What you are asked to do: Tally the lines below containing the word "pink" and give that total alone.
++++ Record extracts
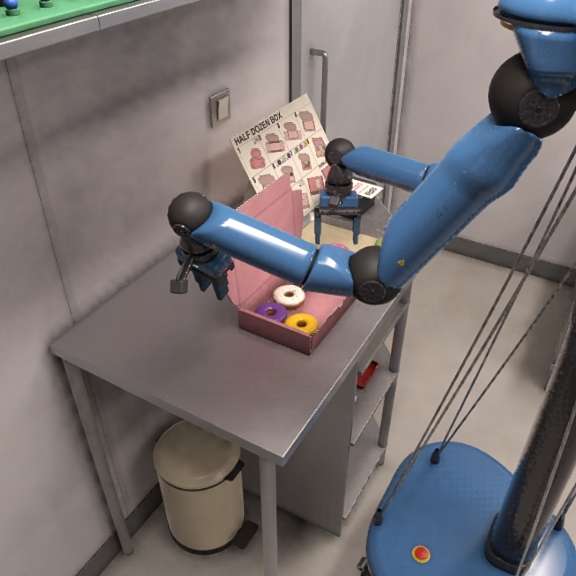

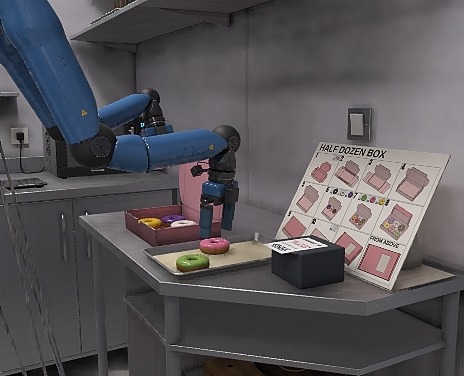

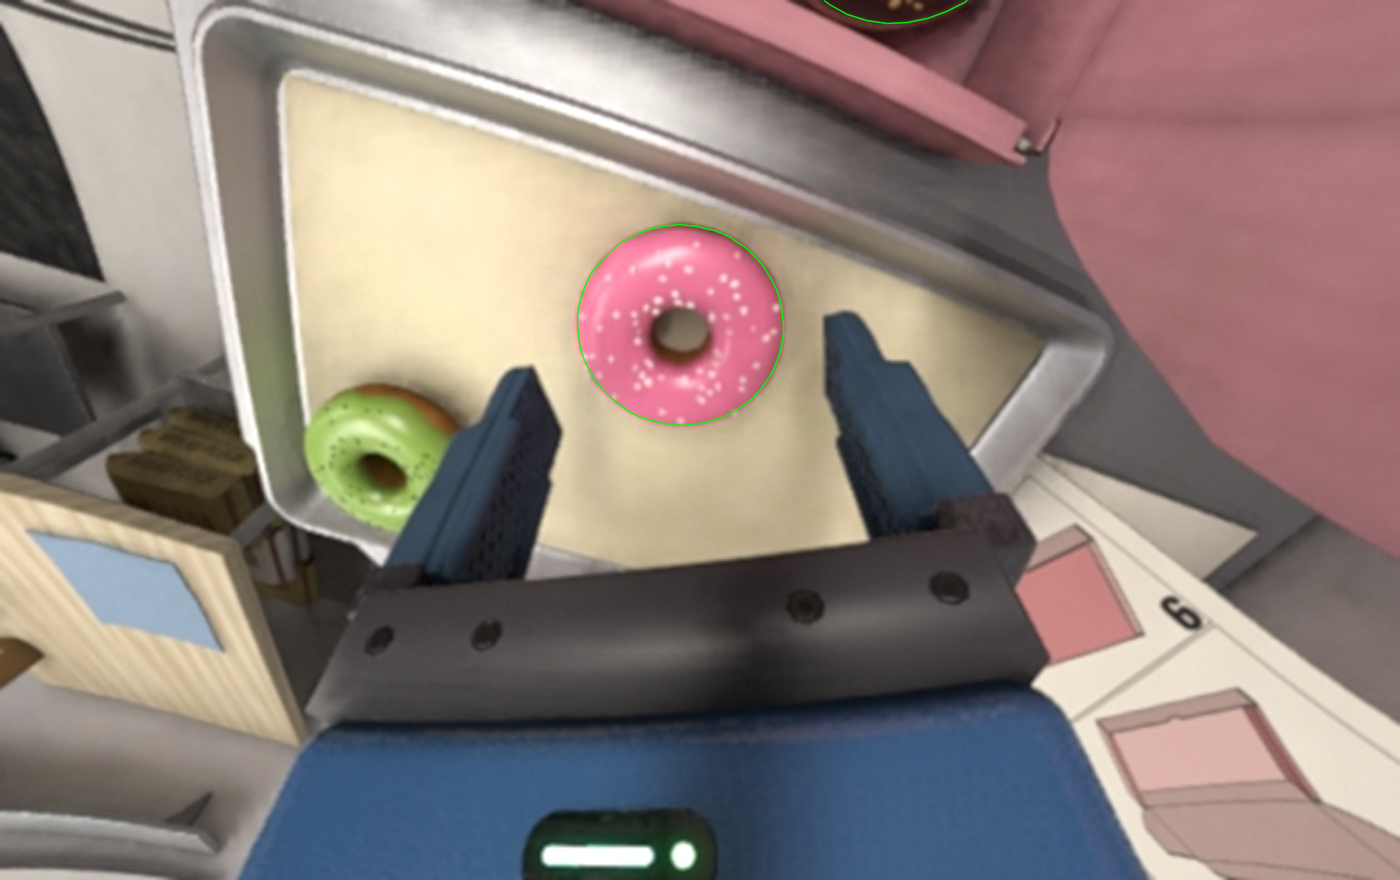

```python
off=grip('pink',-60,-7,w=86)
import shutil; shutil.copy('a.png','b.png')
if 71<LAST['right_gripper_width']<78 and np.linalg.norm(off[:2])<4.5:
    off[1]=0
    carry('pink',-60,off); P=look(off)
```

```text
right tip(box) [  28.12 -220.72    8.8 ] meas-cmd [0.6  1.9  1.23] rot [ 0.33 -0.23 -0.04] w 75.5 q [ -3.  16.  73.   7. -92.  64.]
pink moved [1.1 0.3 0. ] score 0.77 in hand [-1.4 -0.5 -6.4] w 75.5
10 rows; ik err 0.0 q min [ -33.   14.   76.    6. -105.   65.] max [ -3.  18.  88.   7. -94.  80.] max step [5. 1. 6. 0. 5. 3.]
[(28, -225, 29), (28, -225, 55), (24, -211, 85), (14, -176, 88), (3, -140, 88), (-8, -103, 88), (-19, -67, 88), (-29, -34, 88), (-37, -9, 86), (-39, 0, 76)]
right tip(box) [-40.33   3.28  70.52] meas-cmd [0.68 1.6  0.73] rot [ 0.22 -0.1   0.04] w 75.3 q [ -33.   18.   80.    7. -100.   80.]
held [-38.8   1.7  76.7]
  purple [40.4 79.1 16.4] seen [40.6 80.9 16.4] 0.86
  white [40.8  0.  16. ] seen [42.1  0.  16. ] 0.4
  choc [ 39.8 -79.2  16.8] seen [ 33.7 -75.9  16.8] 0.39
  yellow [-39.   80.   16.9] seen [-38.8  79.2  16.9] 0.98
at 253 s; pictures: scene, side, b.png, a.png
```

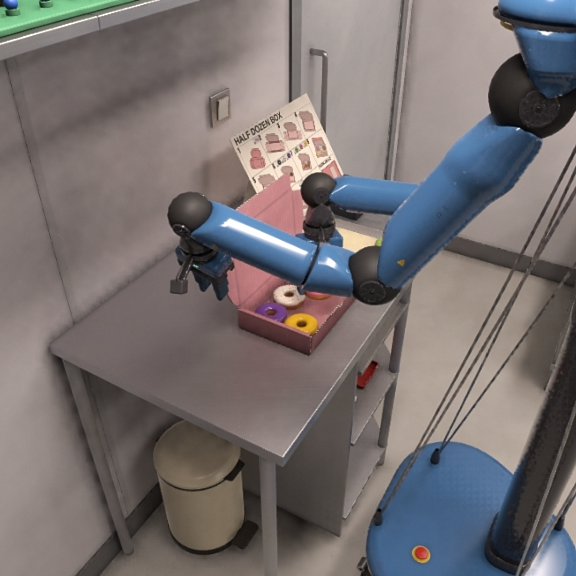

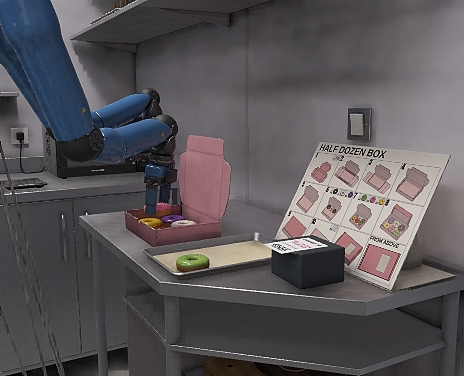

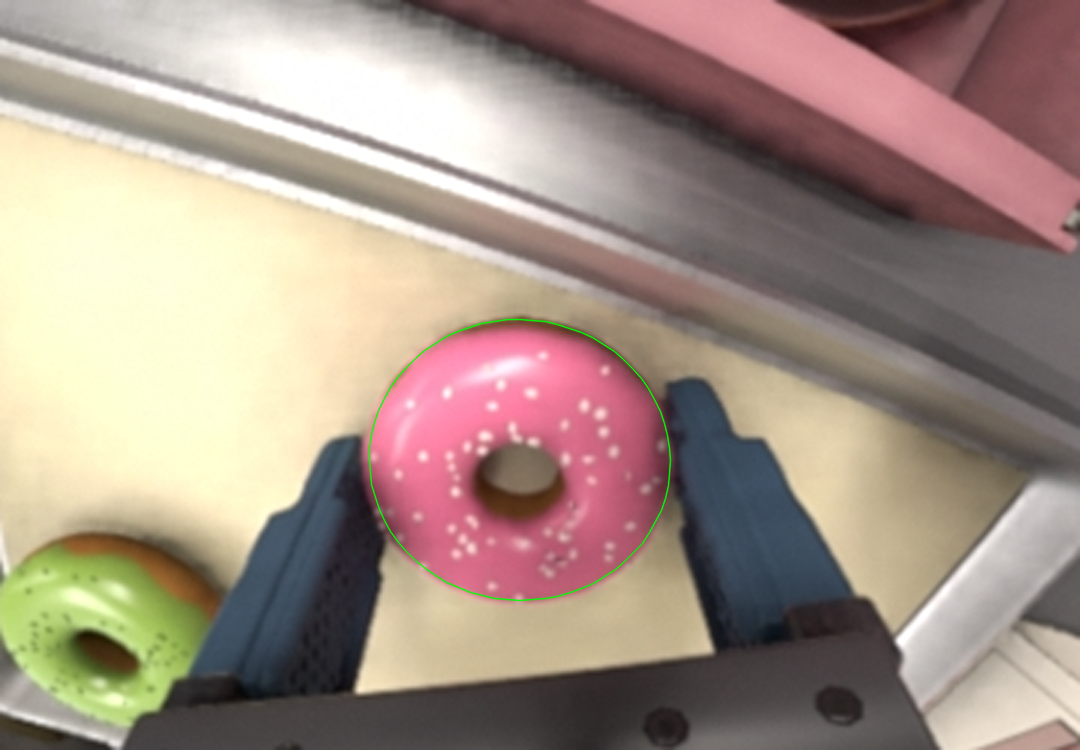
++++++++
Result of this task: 3